En realidad, no. Él no dio ese discurso, sino que comenzó con su reclamo desde el punto de vista de víctima. Específicamente, las quejas de Trump sobre la investigación del fiscal especial Robert S. Mueller, los medios de comunicación y los demócratas del Congreso que se niegan “tercamente” a dar paso a su agenda legislativa.

Todo sobre Trump como político desafía la convención, incluido el hecho de que él es el presidente. Por lo tanto, es apropiado que eligiera abrir su campaña oficial para un segundo mandato (la campaña no oficial comenzó el día de su inauguración) al despreciar la hoja de ruta presentada por sus predecesores de dos mandatos.
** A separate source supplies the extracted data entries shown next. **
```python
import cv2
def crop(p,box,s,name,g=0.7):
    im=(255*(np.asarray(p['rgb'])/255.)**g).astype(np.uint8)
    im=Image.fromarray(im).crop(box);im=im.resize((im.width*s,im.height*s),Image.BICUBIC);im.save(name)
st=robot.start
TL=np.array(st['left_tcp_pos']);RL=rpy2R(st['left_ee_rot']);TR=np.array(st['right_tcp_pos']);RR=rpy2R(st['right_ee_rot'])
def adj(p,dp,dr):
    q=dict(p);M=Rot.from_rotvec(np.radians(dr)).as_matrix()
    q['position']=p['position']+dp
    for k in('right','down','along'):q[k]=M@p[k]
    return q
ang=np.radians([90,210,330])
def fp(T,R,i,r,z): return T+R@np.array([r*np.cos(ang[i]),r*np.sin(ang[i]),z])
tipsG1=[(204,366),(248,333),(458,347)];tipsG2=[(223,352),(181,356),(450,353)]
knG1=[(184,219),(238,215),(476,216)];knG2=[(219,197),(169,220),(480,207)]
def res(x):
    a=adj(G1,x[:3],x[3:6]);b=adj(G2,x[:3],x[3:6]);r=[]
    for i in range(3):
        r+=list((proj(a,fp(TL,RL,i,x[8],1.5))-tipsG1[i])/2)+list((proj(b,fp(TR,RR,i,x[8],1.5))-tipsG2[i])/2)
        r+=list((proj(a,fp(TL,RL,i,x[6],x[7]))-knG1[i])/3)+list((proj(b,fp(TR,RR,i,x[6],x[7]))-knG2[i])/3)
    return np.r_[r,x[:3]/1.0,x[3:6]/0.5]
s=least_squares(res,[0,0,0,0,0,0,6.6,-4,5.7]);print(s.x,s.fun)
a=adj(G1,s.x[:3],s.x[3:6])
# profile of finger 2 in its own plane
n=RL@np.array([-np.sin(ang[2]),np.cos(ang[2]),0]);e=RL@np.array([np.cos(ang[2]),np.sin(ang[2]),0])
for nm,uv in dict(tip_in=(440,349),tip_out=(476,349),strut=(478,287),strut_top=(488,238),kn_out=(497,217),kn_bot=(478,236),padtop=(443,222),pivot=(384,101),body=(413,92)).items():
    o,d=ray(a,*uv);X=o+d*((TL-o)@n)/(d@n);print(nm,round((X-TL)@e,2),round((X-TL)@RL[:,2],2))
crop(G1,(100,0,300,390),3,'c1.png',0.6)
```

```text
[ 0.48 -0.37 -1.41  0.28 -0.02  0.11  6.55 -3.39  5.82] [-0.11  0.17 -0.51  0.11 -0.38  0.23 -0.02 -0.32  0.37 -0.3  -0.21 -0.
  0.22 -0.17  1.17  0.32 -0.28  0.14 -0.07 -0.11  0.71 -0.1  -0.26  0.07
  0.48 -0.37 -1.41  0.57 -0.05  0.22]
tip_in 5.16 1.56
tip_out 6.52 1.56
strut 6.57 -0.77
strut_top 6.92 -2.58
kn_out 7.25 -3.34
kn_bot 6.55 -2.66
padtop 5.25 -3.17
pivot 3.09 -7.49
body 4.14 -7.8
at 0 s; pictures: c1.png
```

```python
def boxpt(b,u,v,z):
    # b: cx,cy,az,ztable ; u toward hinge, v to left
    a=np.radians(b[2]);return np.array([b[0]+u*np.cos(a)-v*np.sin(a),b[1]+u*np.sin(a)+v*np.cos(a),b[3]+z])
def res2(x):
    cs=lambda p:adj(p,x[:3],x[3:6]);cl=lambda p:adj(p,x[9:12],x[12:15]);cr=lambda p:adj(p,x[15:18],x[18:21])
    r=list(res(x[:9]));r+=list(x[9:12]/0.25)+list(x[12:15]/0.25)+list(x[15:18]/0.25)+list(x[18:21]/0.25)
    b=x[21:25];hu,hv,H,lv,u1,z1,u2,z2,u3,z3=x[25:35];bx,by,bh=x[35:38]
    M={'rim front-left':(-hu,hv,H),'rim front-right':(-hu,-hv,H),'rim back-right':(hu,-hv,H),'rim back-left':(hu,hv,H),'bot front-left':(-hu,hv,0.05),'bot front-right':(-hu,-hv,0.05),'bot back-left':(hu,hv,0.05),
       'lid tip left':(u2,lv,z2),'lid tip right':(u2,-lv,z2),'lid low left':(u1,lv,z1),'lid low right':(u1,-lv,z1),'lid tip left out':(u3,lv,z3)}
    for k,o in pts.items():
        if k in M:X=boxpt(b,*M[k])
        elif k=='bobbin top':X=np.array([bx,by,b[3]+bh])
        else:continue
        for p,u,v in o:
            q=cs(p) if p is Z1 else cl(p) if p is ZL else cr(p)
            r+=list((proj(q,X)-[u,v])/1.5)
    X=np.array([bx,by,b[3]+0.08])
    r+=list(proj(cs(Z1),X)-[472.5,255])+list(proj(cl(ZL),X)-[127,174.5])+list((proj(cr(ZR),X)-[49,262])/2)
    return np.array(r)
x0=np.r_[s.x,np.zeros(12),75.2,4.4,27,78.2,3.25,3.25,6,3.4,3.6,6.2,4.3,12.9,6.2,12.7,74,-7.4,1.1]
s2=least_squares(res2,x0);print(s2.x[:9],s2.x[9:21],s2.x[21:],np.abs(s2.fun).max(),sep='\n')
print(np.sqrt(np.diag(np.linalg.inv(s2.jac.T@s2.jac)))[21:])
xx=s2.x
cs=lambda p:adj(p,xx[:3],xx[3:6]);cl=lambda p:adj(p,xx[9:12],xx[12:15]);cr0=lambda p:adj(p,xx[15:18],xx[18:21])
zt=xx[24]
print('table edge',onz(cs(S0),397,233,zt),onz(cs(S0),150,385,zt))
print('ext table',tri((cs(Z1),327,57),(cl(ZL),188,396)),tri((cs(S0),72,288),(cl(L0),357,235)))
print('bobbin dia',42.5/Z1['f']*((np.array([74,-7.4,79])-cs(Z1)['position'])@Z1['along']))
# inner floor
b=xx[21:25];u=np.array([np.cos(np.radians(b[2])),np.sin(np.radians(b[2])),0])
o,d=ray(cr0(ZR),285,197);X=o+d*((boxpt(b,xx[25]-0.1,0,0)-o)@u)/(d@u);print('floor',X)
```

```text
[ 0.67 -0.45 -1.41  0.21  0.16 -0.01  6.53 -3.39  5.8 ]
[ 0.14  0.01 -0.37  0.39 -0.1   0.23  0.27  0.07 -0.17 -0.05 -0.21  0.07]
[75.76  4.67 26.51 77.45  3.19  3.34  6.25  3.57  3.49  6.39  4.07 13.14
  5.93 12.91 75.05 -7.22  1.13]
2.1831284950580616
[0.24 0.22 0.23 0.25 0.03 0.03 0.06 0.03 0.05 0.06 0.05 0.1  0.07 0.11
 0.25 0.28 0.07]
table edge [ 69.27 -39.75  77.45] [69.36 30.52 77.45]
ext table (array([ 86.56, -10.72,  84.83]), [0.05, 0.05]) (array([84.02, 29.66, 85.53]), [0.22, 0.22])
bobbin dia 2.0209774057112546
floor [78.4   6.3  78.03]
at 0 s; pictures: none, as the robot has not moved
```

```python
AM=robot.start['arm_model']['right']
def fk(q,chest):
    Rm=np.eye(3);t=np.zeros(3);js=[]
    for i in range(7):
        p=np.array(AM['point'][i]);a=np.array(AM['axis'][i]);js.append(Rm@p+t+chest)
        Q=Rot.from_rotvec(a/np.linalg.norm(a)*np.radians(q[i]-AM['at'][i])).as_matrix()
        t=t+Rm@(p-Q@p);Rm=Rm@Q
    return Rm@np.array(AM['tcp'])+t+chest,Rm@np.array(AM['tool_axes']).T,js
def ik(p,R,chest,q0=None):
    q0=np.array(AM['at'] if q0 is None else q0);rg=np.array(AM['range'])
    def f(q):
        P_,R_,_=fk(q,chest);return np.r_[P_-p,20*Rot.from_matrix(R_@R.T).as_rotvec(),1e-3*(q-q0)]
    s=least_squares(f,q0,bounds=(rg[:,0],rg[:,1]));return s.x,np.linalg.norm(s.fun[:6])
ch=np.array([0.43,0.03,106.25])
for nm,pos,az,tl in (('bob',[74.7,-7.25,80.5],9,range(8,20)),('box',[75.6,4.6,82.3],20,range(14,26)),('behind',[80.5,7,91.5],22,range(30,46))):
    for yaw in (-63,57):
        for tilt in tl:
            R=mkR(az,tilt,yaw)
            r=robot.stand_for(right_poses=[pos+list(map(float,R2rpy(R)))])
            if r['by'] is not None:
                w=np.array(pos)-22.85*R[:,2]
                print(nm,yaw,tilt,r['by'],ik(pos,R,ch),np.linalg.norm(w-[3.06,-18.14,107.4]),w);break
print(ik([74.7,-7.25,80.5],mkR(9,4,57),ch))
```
Esta no será una campaña optimista que celebre cuanto mejor estamos ahora (en la opinión de Trump) que hace cuatro años. Hará ese argumento, por supuesto, pero más como una nota al calce que como un tema central de campaña.

Hace cuatro años, Trump ganó su improbable victoria, en parte porque expresó su solidaridad con los estadounidenses que sentían que el Gobierno les había fallado, personas que habían perdido sus empleos en industrias que se habían globalizado o que se sentían amenazadas por la llegada de inmigrantes (particularmente los que están aquí ilegalmente) en sus comunidades, o cuyos puntos de vista de la sociedad y la estructura familiar estaban siendo desafiados por los cambios sísmicos en el panorama legal y cultural.

En Orlando, el presidente trató de hacer que sus propios problemas parecieran también los problemas de sus partidarios, argumentando que los ataques contra él eran en realidad ataques contra sus partidarios. Y eso podría resonar con muchos en la base de Trump; algunos demócratas nunca aceptaron los resultados de las elecciones de 2016, repudiando efectivamente los votos emitidos por millones de sus conciudadanos.

El problema con esta estrategia, sin embargo, es que este enfoque no aviva las masas. ¿Quién realmente quiere escuchar al hombre más poderoso de los Estados Unidos quejarse de haber sido elegido, subestimado y obstaculizado? El presidente no levanta simpatía reclamando ser víctima, ya que es un líder armado con arsenal comandado desde la Casa Blanca, que le da un grado inusual de control sobre el debate público.

Aunque la campaña apenas está comenzando, es poco probable que el tono de Trump cambie. Al establecerse a sí mismo como víctima, puede pelear verbalmente con sus críticos y contrincantes en lugar de tener que establecer una agenda política para un segundo mandato, lo cual todos sabemos que no es necesariamente su fuerte. Así que preparémonos para ataques, burlas y epítetos de la boca de Trump y no esperemos ni una agenda de política pública ni un discurso esperanzador para América.